Planning By Default?

The Danger of the Sneaky, Sticky Status Quo

My father earned the Eagle Scout designation as a young man, and his influence on my own development included many values he picked up through scouting.  One example came in the form of a saying he used often: "failing to plan is like planning to fail".

In my work I often encounter people who seem to have opted into the "default" financial plan for their situation, meaning they haven't made much conscious consideration of their own circumstance, but were instead just carried along by the currents of their lives.

In cases of young professionals, the default plan may look like focusing on career development and contributing a "reasonable" amount to their 401k plan at work. (Typical exchange: Q. Why did you pick a 6% amount to contribute to your plan? A. My HR guy said that's what many of my colleagues were doing)

For some older people, a common occurrence has them realizing in their mid to late career years that they are "behind" on savings and investment planning as retirement begins to look less like a far off dream and more like a coming reality - ready or not!

Everyone chooses a plan, even if that plan is to do nothing and "hope for the best"

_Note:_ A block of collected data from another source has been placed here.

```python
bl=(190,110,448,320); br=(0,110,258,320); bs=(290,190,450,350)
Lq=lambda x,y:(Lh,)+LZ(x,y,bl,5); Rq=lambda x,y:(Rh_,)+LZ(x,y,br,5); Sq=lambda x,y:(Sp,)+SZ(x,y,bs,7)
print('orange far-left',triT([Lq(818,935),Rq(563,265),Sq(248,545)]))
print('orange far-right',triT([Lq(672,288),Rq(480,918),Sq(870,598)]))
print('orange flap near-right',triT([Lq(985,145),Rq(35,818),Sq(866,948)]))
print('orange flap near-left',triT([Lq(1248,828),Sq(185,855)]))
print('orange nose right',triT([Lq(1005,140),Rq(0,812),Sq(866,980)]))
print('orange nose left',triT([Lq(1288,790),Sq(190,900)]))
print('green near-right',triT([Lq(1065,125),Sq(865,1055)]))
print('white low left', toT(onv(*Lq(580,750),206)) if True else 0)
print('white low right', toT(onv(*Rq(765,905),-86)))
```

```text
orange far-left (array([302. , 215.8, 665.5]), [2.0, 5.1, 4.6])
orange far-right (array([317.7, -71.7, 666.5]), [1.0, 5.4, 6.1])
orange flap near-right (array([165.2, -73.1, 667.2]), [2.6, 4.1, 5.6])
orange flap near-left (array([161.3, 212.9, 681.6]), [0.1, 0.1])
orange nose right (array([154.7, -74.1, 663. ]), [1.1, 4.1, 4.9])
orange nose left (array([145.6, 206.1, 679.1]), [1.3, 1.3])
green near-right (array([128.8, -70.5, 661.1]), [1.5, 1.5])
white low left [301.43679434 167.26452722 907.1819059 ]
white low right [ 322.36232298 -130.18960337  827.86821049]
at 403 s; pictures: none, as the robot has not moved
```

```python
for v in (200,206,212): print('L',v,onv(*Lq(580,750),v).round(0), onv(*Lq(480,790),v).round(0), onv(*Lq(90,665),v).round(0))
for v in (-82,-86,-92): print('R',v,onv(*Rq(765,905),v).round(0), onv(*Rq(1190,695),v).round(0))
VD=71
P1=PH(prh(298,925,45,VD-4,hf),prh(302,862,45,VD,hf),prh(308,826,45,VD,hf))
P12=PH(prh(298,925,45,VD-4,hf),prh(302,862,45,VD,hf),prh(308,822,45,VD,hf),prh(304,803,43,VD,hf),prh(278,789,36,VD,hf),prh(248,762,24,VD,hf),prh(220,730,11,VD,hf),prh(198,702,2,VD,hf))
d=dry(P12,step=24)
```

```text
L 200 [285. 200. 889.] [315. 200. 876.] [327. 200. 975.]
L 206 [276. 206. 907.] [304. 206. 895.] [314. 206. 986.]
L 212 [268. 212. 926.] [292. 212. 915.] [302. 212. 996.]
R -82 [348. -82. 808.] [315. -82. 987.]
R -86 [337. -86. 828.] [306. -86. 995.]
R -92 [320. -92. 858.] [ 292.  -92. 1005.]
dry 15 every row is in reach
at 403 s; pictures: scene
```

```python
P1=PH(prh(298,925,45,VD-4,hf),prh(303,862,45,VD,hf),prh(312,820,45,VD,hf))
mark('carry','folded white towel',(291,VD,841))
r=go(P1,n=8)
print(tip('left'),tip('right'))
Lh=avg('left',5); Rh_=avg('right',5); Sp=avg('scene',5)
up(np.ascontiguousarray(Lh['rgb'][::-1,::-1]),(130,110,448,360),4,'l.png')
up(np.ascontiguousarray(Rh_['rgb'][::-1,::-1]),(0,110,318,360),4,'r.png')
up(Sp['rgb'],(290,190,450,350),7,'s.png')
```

One real value of working with a planning professional is in following a formal process of discovering your specific goals, articulating those goals clearly, and putting actual numbers on paper to allow for making a plan.  For people who prefer to do (or at least begin) this work on their own, consider the following a "bare minimum" for avoiding the trap of the status quo.
  • Take a cash flow snapshot.  For many people, the idea of a making and following a budget is thoroughly unpleasant and akin to working out the details of a new no-flavor diet plan.  The good news is that some research in cognitive bias suggests that even a superficial level of awareness of a person's spending habits can have beneficial consequences.  To that end, using a simple program like Mint.com can provide a high level "snapshot" of cash flows in and out of the household.  For even more impact, consider taking the time to do a weekly / monthly review of spending by category: "I spent how much on coffee this month?!"
  • Put a simple, bottom line number on your goals.  Whether the goal is your own retirement, paying for a child's college education, making a big charitable contribution, or any number of other things, take a minute to consider the possible range of funding needed to meet the goal and pick a number.  Approximations or "guesstimates" are better than nothing, and serve as a great way to start the conversation.  For a simple approach to the retirement number, some people come up with an approximation based on their current spending "pushed forward" to retirement; others back into the number based on a set of assumed future expenses.
  • Review those "default" decisions.  It is a reality of modern life than many decisions are made in a hurry or without much consideration in the moment; however, there is no need to simply leave those decisions untouched forever.  Taking a minute to review choices like 401k contribution amounts, life insurance / IRA beneficiaries, recurring spending on charities or memberships - these are the "low hanging fruit" of financial planning.  It should be a simple thing to go back and tweak these earlier decisions to ensure they reflect your actual values and intentions,

These three items are very reduced, highly simplified approach to making a financial plan for your own life.  For a plan to be effective, it may be very valuable to take a much more comprehensive approach, considering a wide array of possibilities, potential outcomes, and an intentional ranking of priorities.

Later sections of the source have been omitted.